Answer: Once per scope (e.g. one web request). AddScoped gives one instance per scope; in a web app that scope is typically one HTTP request.

What does AddTransient do?

  • Shares one instance app-wide
  • Creates a brand-new instance every time it's resolved
  • Creates one per scope
  • Caches the instance for 5 minutes

Answer: Creates a brand-new instance every time it's resolved.
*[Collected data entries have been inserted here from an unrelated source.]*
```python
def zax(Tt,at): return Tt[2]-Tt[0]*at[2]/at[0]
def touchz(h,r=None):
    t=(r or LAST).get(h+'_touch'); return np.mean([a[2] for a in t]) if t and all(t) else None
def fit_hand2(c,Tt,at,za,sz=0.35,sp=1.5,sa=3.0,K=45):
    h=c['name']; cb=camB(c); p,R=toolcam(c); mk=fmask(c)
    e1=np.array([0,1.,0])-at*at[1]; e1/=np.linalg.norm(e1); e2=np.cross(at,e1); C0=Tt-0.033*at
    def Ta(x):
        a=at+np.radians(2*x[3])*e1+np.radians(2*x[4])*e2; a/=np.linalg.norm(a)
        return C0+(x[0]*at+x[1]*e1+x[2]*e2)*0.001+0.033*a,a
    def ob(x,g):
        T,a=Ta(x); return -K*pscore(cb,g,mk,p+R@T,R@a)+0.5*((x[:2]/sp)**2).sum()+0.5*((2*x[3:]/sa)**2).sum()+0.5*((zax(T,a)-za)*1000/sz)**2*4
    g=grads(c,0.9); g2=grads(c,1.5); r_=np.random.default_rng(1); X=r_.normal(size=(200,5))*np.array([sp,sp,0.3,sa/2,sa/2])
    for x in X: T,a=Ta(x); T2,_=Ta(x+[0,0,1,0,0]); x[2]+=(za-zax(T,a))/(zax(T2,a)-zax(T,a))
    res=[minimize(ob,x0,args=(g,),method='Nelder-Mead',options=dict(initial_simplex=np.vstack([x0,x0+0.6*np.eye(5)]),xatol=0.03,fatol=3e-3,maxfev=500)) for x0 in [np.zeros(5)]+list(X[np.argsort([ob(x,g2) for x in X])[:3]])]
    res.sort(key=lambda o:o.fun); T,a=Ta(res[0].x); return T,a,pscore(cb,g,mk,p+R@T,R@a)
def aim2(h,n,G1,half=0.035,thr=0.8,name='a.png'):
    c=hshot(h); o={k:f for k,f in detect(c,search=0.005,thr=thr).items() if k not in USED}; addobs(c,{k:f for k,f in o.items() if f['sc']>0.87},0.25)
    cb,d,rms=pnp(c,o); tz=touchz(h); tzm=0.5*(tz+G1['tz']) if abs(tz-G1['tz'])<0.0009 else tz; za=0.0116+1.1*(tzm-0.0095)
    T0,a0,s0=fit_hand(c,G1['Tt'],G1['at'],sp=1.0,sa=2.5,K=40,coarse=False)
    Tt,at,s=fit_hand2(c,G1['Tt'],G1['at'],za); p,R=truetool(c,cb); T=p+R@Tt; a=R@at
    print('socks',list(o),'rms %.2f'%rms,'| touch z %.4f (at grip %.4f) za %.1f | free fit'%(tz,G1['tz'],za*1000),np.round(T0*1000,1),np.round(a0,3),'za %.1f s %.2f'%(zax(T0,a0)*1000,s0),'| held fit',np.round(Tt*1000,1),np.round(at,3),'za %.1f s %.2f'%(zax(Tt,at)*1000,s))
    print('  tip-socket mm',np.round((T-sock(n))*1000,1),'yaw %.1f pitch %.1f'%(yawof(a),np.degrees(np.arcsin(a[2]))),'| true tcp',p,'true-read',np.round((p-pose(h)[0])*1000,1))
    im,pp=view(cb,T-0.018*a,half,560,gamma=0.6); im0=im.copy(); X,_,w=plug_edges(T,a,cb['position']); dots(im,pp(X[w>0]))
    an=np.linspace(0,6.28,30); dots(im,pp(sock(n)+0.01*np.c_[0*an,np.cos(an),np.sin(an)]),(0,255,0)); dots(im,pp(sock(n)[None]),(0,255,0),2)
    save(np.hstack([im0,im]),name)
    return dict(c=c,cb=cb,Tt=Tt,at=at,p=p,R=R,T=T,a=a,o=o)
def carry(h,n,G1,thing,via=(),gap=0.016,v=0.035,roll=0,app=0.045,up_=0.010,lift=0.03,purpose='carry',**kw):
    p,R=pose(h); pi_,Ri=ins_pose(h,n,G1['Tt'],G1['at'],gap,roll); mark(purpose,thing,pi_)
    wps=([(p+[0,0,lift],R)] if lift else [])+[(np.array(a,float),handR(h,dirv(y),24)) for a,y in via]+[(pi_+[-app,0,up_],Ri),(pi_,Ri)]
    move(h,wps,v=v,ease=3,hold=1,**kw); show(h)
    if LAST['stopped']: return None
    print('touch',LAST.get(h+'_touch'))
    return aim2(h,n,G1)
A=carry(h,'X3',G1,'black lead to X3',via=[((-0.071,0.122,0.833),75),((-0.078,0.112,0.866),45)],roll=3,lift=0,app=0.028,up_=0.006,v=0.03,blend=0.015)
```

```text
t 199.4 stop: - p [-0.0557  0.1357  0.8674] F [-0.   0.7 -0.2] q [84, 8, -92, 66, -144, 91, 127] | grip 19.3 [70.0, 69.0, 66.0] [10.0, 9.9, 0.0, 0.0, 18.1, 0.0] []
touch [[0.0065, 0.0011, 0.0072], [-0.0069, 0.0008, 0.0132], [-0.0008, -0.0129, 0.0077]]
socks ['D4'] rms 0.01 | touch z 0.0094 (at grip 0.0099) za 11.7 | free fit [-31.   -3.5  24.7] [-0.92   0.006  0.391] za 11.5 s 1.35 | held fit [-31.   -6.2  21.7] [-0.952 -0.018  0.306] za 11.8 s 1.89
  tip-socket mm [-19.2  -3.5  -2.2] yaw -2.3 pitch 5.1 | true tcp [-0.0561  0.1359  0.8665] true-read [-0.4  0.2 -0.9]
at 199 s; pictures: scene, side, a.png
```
A Transient service is built fresh every single time it's resolved — the safest default because it can't hold stale state.

What is the captive dependency trap?

  • Two services depending on each other
  • A Singleton holding a reference to a shorter-lived Scoped service
  • A service registered twice
  • Forgetting to call BuildServiceProvider

Answer: A Singleton holding a reference to a shorter-lived Scoped service. A Singleton that takes a Scoped service traps that scoped instance for the whole app lifetime — it's never refreshed per request.

A service may only depend on something with which lifetime?

  • A shorter lifetime
  • An equal or longer lifetime
  • Only the same lifetime
  • Any lifetime — it never matters

Answer: An equal or longer lifetime. The rule: a service may only depend on something with an equal or longer lifetime. Singleton → Scoped is the captive-dependency trap.

What's the difference between GetService<T>() and GetRequiredService<T>()?

  • They are identical
  • GetService throws if missing; GetRequiredService returns null
  • GetService returns null if missing; GetRequiredService throws
  • GetRequiredService is async

Answer: GetService returns null if missing; GetRequiredService throws. GetService<T>() returns null for an unregistered service, while GetRequiredService<T>() throws a clear exception — prefer the latter so failures are loud.

Which injection style does the lesson recommend?

  • Property injection
  • Method injection
  • Service-locator pattern
  • Constructor injection

Answer: Constructor injection. Constructor injection makes a class's required dependencies obvious and impossible to forget, so it's preferred over property/method injection.

Why is the service-locator pattern considered an anti-pattern?

  • It's slower than constructor injection
  • It hides a class's real dependencies, making it harder to test and reason about
  • It only works with singletons
  • It can't resolve interfaces

Answer: It hides a class's real dependencies, making it harder to test and reason about. Calling GetService deep inside business classes hides their dependencies, defeating the point of DI. Inject through the constructor instead.